The results of investigations on the coactivation of antagonist muscles in a given phase during the targeted activation of the investigated muscles using TES of the motor pools of extensor muscles during the stance phase have demonstrated that the coactivation of ankle muscles was significantly lower than the coactivation of thigh muscles, which could not be observed without stimulation. Based on the earlier published data, we can suggest that this was associated with the recorded increase in the stepping frequency (a reduction in the step length at constant walking speed [3]).

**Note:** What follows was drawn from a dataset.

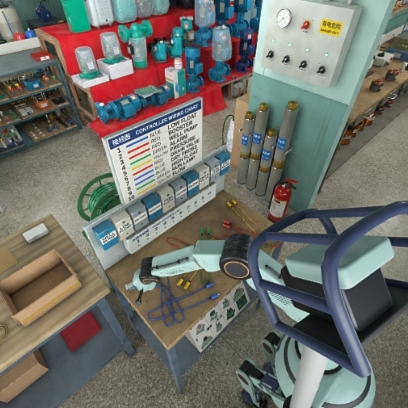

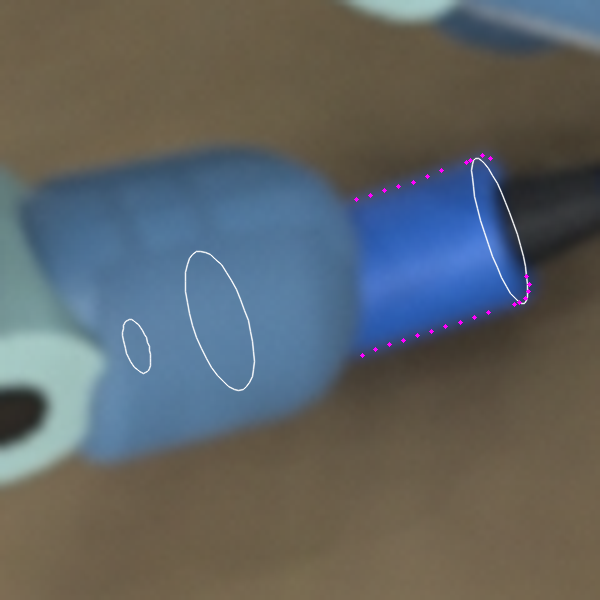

TES at the level of the motor pools of flexor muscles during the swing phase has shown that the coactivation of ankle muscles during the swing phase was the same as during the stance phase of walking without stimulation. Therefore, due to this targeted TES, the ankle joint was recorded during the swing phase in a not fully extended position, in the same in which it was during the stance phase without stimulation.

The ankle joint stiffness remained the same during both the swing and the stance phases of walking accompanied by alternating TES of the motor pools of flexor muscles during the swing phase and the motor pools of extensor muscles during the stance phase.

Irrespective of the coactivation calculation technique, the CI values during the swing phase with TES during the stance phase did not significantly differ from the CI values during the swing phase of walking without TES and, on the contrary, with TES during the swing phase did not significantly differ from CI values during the stance phase of walking without TES. This demonstrates the accuracy of technology for detecting the gait cycle phases by the neuroprosthesis.

Coactivation of antagonist muscles has been determined for the first time during movements accompanied by noninvasive electrical stimulation of the spinal cord and an increase, compared with movements without stimulation, has been for the first time recorded in the coactivation of all investigated muscle pairs. Therefore, a further research should be conducted to find if this is associated with excitation crosstalk between muscles or with an increase in the stiffness of joints, since the increased stiffness of joints is associated with the risks of falling and gait disorders [11].